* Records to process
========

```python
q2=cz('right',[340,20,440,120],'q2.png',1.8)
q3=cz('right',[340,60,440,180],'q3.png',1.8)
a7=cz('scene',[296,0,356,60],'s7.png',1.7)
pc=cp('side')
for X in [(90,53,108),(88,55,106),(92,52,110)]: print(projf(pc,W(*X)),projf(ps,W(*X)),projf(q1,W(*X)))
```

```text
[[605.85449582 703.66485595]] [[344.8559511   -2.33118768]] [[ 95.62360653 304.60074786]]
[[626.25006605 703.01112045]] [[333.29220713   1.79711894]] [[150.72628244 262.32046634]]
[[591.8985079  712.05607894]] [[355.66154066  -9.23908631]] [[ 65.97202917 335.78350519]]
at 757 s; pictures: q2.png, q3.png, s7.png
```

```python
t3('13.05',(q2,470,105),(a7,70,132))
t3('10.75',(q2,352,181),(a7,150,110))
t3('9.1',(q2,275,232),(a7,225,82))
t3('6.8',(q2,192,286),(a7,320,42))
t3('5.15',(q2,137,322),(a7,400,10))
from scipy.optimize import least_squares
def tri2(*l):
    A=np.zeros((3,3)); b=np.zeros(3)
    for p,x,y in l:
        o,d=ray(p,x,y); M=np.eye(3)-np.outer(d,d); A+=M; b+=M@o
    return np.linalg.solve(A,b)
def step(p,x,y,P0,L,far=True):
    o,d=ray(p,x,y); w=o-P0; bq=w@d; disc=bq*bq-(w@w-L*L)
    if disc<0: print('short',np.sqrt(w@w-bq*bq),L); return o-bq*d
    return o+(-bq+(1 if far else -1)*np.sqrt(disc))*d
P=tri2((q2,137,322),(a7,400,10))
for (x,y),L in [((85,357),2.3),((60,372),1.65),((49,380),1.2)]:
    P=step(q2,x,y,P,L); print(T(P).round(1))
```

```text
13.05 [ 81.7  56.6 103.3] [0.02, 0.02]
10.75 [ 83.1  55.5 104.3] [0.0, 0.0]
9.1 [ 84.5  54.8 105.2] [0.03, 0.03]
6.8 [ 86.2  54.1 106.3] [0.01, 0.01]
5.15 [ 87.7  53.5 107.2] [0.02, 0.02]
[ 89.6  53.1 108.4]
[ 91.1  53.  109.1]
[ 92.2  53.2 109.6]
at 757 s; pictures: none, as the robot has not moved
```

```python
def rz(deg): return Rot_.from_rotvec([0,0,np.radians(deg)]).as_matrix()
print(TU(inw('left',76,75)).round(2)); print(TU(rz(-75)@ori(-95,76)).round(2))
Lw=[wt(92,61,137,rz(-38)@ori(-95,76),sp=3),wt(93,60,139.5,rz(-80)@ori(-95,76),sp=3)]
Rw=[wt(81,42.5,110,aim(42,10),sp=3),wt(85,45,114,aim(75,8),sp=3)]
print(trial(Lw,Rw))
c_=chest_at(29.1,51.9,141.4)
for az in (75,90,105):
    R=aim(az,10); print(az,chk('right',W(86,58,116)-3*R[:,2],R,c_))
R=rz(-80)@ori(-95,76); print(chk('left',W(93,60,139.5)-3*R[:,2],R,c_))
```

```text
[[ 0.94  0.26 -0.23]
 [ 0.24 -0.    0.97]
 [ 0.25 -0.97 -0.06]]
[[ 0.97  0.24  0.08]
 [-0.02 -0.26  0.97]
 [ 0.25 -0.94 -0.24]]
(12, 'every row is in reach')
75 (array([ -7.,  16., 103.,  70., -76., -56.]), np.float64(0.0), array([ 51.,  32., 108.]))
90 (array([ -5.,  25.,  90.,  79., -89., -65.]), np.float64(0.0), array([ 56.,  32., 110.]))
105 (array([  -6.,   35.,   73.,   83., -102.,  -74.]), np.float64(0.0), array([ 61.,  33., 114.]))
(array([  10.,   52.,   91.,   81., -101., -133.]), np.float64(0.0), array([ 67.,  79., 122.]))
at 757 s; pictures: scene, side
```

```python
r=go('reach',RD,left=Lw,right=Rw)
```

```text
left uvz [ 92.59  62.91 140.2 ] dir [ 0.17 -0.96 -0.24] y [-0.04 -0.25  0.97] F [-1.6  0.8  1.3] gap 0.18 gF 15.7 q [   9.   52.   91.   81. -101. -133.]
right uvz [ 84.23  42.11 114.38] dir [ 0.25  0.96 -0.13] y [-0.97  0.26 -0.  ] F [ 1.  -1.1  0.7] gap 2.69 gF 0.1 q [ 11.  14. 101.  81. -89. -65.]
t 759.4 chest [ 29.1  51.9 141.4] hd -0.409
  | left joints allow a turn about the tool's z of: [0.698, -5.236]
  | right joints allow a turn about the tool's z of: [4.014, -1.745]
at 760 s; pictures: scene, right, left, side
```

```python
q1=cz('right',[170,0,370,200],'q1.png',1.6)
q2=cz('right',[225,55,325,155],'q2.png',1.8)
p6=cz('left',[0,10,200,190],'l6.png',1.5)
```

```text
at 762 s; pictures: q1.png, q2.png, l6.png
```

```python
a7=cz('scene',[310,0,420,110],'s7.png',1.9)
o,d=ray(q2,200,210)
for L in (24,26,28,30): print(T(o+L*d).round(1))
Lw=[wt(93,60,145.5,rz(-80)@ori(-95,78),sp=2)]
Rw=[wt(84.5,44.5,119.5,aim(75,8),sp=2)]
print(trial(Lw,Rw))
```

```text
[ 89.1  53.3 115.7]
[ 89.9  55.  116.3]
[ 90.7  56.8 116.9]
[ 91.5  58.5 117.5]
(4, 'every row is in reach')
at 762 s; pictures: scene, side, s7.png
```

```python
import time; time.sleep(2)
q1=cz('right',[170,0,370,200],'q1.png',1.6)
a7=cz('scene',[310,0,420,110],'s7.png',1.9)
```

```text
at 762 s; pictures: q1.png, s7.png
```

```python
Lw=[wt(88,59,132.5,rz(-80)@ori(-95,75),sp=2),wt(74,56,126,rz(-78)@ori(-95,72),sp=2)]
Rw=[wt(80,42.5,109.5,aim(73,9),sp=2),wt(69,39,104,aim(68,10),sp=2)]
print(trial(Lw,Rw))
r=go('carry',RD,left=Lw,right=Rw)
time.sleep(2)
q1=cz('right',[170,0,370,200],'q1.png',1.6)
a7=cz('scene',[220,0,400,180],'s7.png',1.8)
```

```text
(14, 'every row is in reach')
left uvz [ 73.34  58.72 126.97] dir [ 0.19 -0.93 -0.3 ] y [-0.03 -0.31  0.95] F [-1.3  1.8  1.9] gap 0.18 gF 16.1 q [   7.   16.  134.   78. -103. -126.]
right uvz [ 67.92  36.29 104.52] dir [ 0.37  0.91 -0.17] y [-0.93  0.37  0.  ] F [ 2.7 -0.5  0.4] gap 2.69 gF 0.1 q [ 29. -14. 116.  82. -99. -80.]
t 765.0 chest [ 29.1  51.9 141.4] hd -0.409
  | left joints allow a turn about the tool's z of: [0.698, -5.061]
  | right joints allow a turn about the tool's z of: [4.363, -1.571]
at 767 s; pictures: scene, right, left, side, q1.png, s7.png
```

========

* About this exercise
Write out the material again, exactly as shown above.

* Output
```python
q2=cz('right',[340,20,440,120],'q2.png',1.8)
q3=cz('right',[340,60,440,180],'q3.png',1.8)
a7=cz('scene',[296,0,356,60],'s7.png',1.7)
pc=cp('side')
for X in [(90,53,108),(88,55,106),(92,52,110)]: print(projf(pc,W(*X)),projf(ps,W(*X)),projf(q1,W(*X)))
```

```text
[[605.85449582 703.66485595]] [[344.8559511   -2.33118768]] [[ 95.62360653 304.60074786]]
[[626.25006605 703.01112045]] [[333.29220713   1.79711894]] [[150.72628244 262.32046634]]
[[591.8985079  712.05607894]] [[355.66154066  -9.23908631]] [[ 65.97202917 335.78350519]]
at 757 s; pictures: q2.png, q3.png, s7.png
```

```python
t3('13.05',(q2,470,105),(a7,70,132))
t3('10.75',(q2,352,181),(a7,150,110))
t3('9.1',(q2,275,232),(a7,225,82))
t3('6.8',(q2,192,286),(a7,320,42))
t3('5.15',(q2,137,322),(a7,400,10))
from scipy.optimize import least_squares
def tri2(*l):
    A=np.zeros((3,3)); b=np.zeros(3)
    for p,x,y in l:
        o,d=ray(p,x,y); M=np.eye(3)-np.outer(d,d); A+=M; b+=M@o
    return np.linalg.solve(A,b)
def step(p,x,y,P0,L,far=True):
    o,d=ray(p,x,y); w=o-P0; bq=w@d; disc=bq*bq-(w@w-L*L)
    if disc<0: print('short',np.sqrt(w@w-bq*bq),L); return o-bq*d
    return o+(-bq+(1 if far else -1)*np.sqrt(disc))*d
P=tri2((q2,137,322),(a7,400,10))
for (x,y),L in [((85,357),2.3),((60,372),1.65),((49,380),1.2)]:
    P=step(q2,x,y,P,L); print(T(P).round(1))
```

```text
13.05 [ 81.7  56.6 103.3] [0.02, 0.02]
10.75 [ 83.1  55.5 104.3] [0.0, 0.0]
9.1 [ 84.5  54.8 105.2] [0.03, 0.03]
6.8 [ 86.2  54.1 106.3] [0.01, 0.01]
5.15 [ 87.7  53.5 107.2] [0.02, 0.02]
[ 89.6  53.1 108.4]
[ 91.1  53.  109.1]
[ 92.2  53.2 109.6]
at 757 s; pictures: none, as the robot has not moved
```

```python
def rz(deg): return Rot_.from_rotvec([0,0,np.radians(deg)]).as_matrix()
print(TU(inw('left',76,75)).round(2)); print(TU(rz(-75)@ori(-95,76)).round(2))
Lw=[wt(92,61,137,rz(-38)@ori(-95,76),sp=3),wt(93,60,139.5,rz(-80)@ori(-95,76),sp=3)]
Rw=[wt(81,42.5,110,aim(42,10),sp=3),wt(85,45,114,aim(75,8),sp=3)]
print(trial(Lw,Rw))
c_=chest_at(29.1,51.9,141.4)
for az in (75,90,105):
    R=aim(az,10); print(az,chk('right',W(86,58,116)-3*R[:,2],R,c_))
R=rz(-80)@ori(-95,76); print(chk('left',W(93,60,139.5)-3*R[:,2],R,c_))
```

```text
[[ 0.94  0.26 -0.23]
 [ 0.24 -0.    0.97]
 [ 0.25 -0.97 -0.06]]
[[ 0.97  0.24  0.08]
 [-0.02 -0.26  0.97]
 [ 0.25 -0.94 -0.24]]
(12, 'every row is in reach')
75 (array([ -7.,  16., 103.,  70., -76., -56.]), np.float64(0.0), array([ 51.,  32., 108.]))
90 (array([ -5.,  25.,  90.,  79., -89., -65.]), np.float64(0.0), array([ 56.,  32., 110.]))
105 (array([  -6.,   35.,   73.,   83., -102.,  -74.]), np.float64(0.0), array([ 61.,  33., 114.]))
(array([  10.,   52.,   91.,   81., -101., -133.]), np.float64(0.0), array([ 67.,  79., 122.]))
at 757 s; pictures: scene, side
```

```python
r=go('reach',RD,left=Lw,right=Rw)
```

```text
left uvz [ 92.59  62.91 140.2 ] dir [ 0.17 -0.96 -0.24] y [-0.04 -0.25  0.97] F [-1.6  0.8  1.3] gap 0.18 gF 15.7 q [   9.   52.   91.   81. -101. -133.]
right uvz [ 84.23  42.11 114.38] dir [ 0.25  0.96 -0.13] y [-0.97  0.26 -0.  ] F [ 1.  -1.1  0.7] gap 2.69 gF 0.1 q [ 11.  14. 101.  81. -89. -65.]
t 759.4 chest [ 29.1  51.9 141.4] hd -0.409
  | left joints allow a turn about the tool's z of: [0.698, -5.236]
  | right joints allow a turn about the tool's z of: [4.014, -1.745]
at 760 s; pictures: scene, right, left, side
```

```python
q1=cz('right',[170,0,370,200],'q1.png',1.6)
q2=cz('right',[225,55,325,155],'q2.png',1.8)
p6=cz('left',[0,10,200,190],'l6.png',1.5)
```

```text
at 762 s; pictures: q1.png, q2.png, l6.png
```

```python
a7=cz('scene',[310,0,420,110],'s7.png',1.9)
o,d=ray(q2,200,210)
for L in (24,26,28,30): print(T(o+L*d).round(1))
Lw=[wt(93,60,145.5,rz(-80)@ori(-95,78),sp=2)]
Rw=[wt(84.5,44.5,119.5,aim(75,8),sp=2)]
print(trial(Lw,Rw))
```

```text
[ 89.1  53.3 115.7]
[ 89.9  55.  116.3]
[ 90.7  56.8 116.9]
[ 91.5  58.5 117.5]
(4, 'every row is in reach')
at 762 s; pictures: scene, side, s7.png
```

```python
import time; time.sleep(2)
q1=cz('right',[170,0,370,200],'q1.png',1.6)
a7=cz('scene',[310,0,420,110],'s7.png',1.9)
```

```text
at 762 s; pictures: q1.png, s7.png
```

```python
Lw=[wt(88,59,132.5,rz(-80)@ori(-95,75),sp=2),wt(74,56,126,rz(-78)@ori(-95,72),sp=2)]
Rw=[wt(80,42.5,109.5,aim(73,9),sp=2),wt(69,39,104,aim(68,10),sp=2)]
print(trial(Lw,Rw))
r=go('carry',RD,left=Lw,right=Rw)
time.sleep(2)
q1=cz('right',[170,0,370,200],'q1.png',1.6)
a7=cz('scene',[220,0,400,180],'s7.png',1.8)
```

```text
(14, 'every row is in reach')
left uvz [ 73.34  58.72 126.97] dir [ 0.19 -0.93 -0.3 ] y [-0.03 -0.31  0.95] F [-1.3  1.8  1.9] gap 0.18 gF 16.1 q [   7.   16.  134.   78. -103. -126.]
right uvz [ 67.92  36.29 104.52] dir [ 0.37  0.91 -0.17] y [-0.93  0.37  0.  ] F [ 2.7 -0.5  0.4] gap 2.69 gF 0.1 q [ 29. -14. 116.  82. -99. -80.]
t 765.0 chest [ 29.1  51.9 141.4] hd -0.409
  | left joints allow a turn about the tool's z of: [0.698, -5.061]
  | right joints allow a turn about the tool's z of: [4.363, -1.571]
at 767 s; pictures: scene, right, left, side, q1.png, s7.png
```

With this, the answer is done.